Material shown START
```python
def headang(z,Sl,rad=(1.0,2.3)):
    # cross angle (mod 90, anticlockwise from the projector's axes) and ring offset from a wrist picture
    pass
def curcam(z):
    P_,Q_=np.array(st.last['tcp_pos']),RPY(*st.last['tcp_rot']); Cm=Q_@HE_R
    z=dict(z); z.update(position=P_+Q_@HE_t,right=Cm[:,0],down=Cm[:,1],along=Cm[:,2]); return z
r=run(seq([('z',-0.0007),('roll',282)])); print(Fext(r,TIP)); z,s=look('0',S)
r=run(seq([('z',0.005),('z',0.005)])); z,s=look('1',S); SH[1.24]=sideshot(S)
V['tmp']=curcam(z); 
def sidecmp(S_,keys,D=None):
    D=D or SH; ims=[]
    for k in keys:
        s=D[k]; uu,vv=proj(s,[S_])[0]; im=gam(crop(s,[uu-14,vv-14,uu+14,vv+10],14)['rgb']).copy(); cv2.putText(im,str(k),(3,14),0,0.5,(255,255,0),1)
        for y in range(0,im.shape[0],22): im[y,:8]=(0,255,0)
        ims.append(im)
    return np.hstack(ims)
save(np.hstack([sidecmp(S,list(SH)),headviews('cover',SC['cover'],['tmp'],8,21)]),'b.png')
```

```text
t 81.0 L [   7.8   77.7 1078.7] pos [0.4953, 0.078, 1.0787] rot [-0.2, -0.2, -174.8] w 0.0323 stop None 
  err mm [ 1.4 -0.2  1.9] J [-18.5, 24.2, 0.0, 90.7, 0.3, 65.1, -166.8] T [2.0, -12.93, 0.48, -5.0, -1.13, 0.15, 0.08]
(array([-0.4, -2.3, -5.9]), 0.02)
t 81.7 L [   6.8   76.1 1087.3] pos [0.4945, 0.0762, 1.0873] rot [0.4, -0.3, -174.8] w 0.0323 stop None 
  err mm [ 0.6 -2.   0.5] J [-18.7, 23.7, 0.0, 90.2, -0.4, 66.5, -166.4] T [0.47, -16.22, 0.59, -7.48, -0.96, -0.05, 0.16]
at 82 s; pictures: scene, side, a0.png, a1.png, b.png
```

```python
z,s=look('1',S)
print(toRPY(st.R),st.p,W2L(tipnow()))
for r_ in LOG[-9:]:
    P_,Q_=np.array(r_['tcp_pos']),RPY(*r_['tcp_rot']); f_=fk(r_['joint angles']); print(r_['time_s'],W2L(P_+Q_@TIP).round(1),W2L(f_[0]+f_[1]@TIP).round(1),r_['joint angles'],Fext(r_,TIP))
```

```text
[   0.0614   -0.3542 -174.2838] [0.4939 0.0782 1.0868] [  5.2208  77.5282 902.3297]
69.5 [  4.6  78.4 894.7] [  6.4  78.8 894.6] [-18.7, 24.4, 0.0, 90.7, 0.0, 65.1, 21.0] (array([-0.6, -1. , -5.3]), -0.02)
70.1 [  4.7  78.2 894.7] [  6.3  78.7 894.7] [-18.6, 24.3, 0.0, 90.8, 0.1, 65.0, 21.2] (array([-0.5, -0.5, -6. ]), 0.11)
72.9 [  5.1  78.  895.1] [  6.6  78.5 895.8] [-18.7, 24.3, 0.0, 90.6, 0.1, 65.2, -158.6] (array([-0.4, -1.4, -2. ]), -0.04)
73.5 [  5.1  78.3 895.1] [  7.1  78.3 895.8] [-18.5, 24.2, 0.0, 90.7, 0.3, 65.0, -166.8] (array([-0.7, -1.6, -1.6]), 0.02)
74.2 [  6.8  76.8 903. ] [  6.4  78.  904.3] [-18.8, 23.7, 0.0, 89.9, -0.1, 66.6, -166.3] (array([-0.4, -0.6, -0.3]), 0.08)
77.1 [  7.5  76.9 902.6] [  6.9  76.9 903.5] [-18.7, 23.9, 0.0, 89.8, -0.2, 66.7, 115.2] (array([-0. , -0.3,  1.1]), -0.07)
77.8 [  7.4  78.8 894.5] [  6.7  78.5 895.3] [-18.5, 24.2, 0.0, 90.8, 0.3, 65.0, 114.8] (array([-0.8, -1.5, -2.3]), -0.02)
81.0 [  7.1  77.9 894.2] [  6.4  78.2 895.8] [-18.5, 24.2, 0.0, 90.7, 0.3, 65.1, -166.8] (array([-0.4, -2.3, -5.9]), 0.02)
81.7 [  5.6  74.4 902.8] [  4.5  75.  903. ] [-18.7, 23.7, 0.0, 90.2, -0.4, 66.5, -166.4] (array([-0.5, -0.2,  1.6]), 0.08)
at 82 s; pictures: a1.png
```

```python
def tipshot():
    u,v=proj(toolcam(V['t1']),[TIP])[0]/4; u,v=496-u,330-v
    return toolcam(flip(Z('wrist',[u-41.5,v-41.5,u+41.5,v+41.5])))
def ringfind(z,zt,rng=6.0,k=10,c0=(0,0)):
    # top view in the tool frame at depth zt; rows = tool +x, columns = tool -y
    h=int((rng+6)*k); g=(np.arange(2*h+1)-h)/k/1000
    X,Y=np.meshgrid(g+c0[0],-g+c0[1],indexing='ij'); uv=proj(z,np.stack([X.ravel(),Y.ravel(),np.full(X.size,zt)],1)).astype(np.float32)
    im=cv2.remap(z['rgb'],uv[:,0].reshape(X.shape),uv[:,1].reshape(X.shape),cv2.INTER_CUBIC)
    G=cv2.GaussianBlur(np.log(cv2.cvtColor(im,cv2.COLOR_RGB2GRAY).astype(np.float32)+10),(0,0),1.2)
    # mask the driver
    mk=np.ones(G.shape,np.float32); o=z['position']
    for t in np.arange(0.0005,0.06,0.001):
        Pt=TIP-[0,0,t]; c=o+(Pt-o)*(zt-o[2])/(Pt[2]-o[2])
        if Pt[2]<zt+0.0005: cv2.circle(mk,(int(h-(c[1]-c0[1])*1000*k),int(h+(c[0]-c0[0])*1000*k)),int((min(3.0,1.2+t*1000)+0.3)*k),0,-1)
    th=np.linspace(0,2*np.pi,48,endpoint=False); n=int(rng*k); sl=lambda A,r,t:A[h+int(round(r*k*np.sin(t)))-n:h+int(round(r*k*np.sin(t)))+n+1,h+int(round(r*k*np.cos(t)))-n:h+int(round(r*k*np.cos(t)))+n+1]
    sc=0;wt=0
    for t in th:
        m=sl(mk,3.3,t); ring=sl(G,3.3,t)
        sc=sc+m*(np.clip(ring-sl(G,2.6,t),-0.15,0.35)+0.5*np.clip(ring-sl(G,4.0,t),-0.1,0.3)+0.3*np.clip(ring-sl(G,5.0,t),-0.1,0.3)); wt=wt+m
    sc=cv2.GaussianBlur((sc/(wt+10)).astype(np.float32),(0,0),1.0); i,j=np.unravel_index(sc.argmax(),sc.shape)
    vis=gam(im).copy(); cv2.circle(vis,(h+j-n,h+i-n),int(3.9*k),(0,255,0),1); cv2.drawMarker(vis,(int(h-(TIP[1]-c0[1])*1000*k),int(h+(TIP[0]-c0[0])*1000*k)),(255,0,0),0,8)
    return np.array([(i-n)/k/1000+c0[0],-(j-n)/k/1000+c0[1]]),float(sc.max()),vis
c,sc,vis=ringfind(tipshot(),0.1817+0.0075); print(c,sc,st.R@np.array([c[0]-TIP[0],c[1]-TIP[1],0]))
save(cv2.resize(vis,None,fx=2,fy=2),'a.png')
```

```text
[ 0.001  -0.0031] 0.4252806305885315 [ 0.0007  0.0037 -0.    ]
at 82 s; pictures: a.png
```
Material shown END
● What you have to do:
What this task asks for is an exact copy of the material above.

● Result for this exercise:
```python
def headang(z,Sl,rad=(1.0,2.3)):
    # cross angle (mod 90, anticlockwise from the projector's axes) and ring offset from a wrist picture
    pass
def curcam(z):
    P_,Q_=np.array(st.last['tcp_pos']),RPY(*st.last['tcp_rot']); Cm=Q_@HE_R
    z=dict(z); z.update(position=P_+Q_@HE_t,right=Cm[:,0],down=Cm[:,1],along=Cm[:,2]); return z
r=run(seq([('z',-0.0007),('roll',282)])); print(Fext(r,TIP)); z,s=look('0',S)
r=run(seq([('z',0.005),('z',0.005)])); z,s=look('1',S); SH[1.24]=sideshot(S)
V['tmp']=curcam(z); 
def sidecmp(S_,keys,D=None):
    D=D or SH; ims=[]
    for k in keys:
        s=D[k]; uu,vv=proj(s,[S_])[0]; im=gam(crop(s,[uu-14,vv-14,uu+14,vv+10],14)['rgb']).copy(); cv2.putText(im,str(k),(3,14),0,0.5,(255,255,0),1)
        for y in range(0,im.shape[0],22): im[y,:8]=(0,255,0)
        ims.append(im)
    return np.hstack(ims)
save(np.hstack([sidecmp(S,list(SH)),headviews('cover',SC['cover'],['tmp'],8,21)]),'b.png')
```

```text
t 81.0 L [   7.8   77.7 1078.7] pos [0.4953, 0.078, 1.0787] rot [-0.2, -0.2, -174.8] w 0.0323 stop None 
  err mm [ 1.4 -0.2  1.9] J [-18.5, 24.2, 0.0, 90.7, 0.3, 65.1, -166.8] T [2.0, -12.93, 0.48, -5.0, -1.13, 0.15, 0.08]
(array([-0.4, -2.3, -5.9]), 0.02)
t 81.7 L [   6.8   76.1 1087.3] pos [0.4945, 0.0762, 1.0873] rot [0.4, -0.3, -174.8] w 0.0323 stop None 
  err mm [ 0.6 -2.   0.5] J [-18.7, 23.7, 0.0, 90.2, -0.4, 66.5, -166.4] T [0.47, -16.22, 0.59, -7.48, -0.96, -0.05, 0.16]
at 82 s; pictures: scene, side, a0.png, a1.png, b.png
```

```python
z,s=look('1',S)
print(toRPY(st.R),st.p,W2L(tipnow()))
for r_ in LOG[-9:]:
    P_,Q_=np.array(r_['tcp_pos']),RPY(*r_['tcp_rot']); f_=fk(r_['joint angles']); print(r_['time_s'],W2L(P_+Q_@TIP).round(1),W2L(f_[0]+f_[1]@TIP).round(1),r_['joint angles'],Fext(r_,TIP))
```

```text
[   0.0614   -0.3542 -174.2838] [0.4939 0.0782 1.0868] [  5.2208  77.5282 902.3297]
69.5 [  4.6  78.4 894.7] [  6.4  78.8 894.6] [-18.7, 24.4, 0.0, 90.7, 0.0, 65.1, 21.0] (array([-0.6, -1. , -5.3]), -0.02)
70.1 [  4.7  78.2 894.7] [  6.3  78.7 894.7] [-18.6, 24.3, 0.0, 90.8, 0.1, 65.0, 21.2] (array([-0.5, -0.5, -6. ]), 0.11)
72.9 [  5.1  78.  895.1] [  6.6  78.5 895.8] [-18.7, 24.3, 0.0, 90.6, 0.1, 65.2, -158.6] (array([-0.4, -1.4, -2. ]), -0.04)
73.5 [  5.1  78.3 895.1] [  7.1  78.3 895.8] [-18.5, 24.2, 0.0, 90.7, 0.3, 65.0, -166.8] (array([-0.7, -1.6, -1.6]), 0.02)
74.2 [  6.8  76.8 903. ] [  6.4  78.  904.3] [-18.8, 23.7, 0.0, 89.9, -0.1, 66.6, -166.3] (array([-0.4, -0.6, -0.3]), 0.08)
77.1 [  7.5  76.9 902.6] [  6.9  76.9 903.5] [-18.7, 23.9, 0.0, 89.8, -0.2, 66.7, 115.2] (array([-0. , -0.3,  1.1]), -0.07)
77.8 [  7.4  78.8 894.5] [  6.7  78.5 895.3] [-18.5, 24.2, 0.0, 90.8, 0.3, 65.0, 114.8] (array([-0.8, -1.5, -2.3]), -0.02)
81.0 [  7.1  77.9 894.2] [  6.4  78.2 895.8] [-18.5, 24.2, 0.0, 90.7, 0.3, 65.1, -166.8] (array([-0.4, -2.3, -5.9]), 0.02)
81.7 [  5.6  74.4 902.8] [  4.5  75.  903. ] [-18.7, 23.7, 0.0, 90.2, -0.4, 66.5, -166.4] (array([-0.5, -0.2,  1.6]), 0.08)
at 82 s; pictures: a1.png
```

```python
def tipshot():
    u,v=proj(toolcam(V['t1']),[TIP])[0]/4; u,v=496-u,330-v
    return toolcam(flip(Z('wrist',[u-41.5,v-41.5,u+41.5,v+41.5])))
def ringfind(z,zt,rng=6.0,k=10,c0=(0,0)):
    # top view in the tool frame at depth zt; rows = tool +x, columns = tool -y
    h=int((rng+6)*k); g=(np.arange(2*h+1)-h)/k/1000
    X,Y=np.meshgrid(g+c0[0],-g+c0[1],indexing='ij'); uv=proj(z,np.stack([X.ravel(),Y.ravel(),np.full(X.size,zt)],1)).astype(np.float32)
    im=cv2.remap(z['rgb'],uv[:,0].reshape(X.shape),uv[:,1].reshape(X.shape),cv2.INTER_CUBIC)
    G=cv2.GaussianBlur(np.log(cv2.cvtColor(im,cv2.COLOR_RGB2GRAY).astype(np.float32)+10),(0,0),1.2)
    # mask the driver
    mk=np.ones(G.shape,np.float32); o=z['position']
    for t in np.arange(0.0005,0.06,0.001):
        Pt=TIP-[0,0,t]; c=o+(Pt-o)*(zt-o[2])/(Pt[2]-o[2])
        if Pt[2]<zt+0.0005: cv2.circle(mk,(int(h-(c[1]-c0[1])*1000*k),int(h+(c[0]-c0[0])*1000*k)),int((min(3.0,1.2+t*1000)+0.3)*k),0,-1)
    th=np.linspace(0,2*np.pi,48,endpoint=False); n=int(rng*k); sl=lambda A,r,t:A[h+int(round(r*k*np.sin(t)))-n:h+int(round(r*k*np.sin(t)))+n+1,h+int(round(r*k*np.cos(t)))-n:h+int(round(r*k*np.cos(t)))+n+1]
    sc=0;wt=0
    for t in th:
        m=sl(mk,3.3,t); ring=sl(G,3.3,t)
        sc=sc+m*(np.clip(ring-sl(G,2.6,t),-0.15,0.35)+0.5*np.clip(ring-sl(G,4.0,t),-0.1,0.3)+0.3*np.clip(ring-sl(G,5.0,t),-0.1,0.3)); wt=wt+m
    sc=cv2.GaussianBlur((sc/(wt+10)).astype(np.float32),(0,0),1.0); i,j=np.unravel_index(sc.argmax(),sc.shape)
    vis=gam(im).copy(); cv2.circle(vis,(h+j-n,h+i-n),int(3.9*k),(0,255,0),1); cv2.drawMarker(vis,(int(h-(TIP[1]-c0[1])*1000*k),int(h+(TIP[0]-c0[0])*1000*k)),(255,0,0),0,8)
    return np.array([(i-n)/k/1000+c0[0],-(j-n)/k/1000+c0[1]]),float(sc.max()),vis
c,sc,vis=ringfind(tipshot(),0.1817+0.0075); print(c,sc,st.R@np.array([c[0]-TIP[0],c[1]-TIP[1],0]))
save(cv2.resize(vis,None,fx=2,fy=2),'a.png')
```

```text
[ 0.001  -0.0031] 0.4252806305885315 [ 0.0007  0.0037 -0.    ]
at 82 s; pictures: a.png
```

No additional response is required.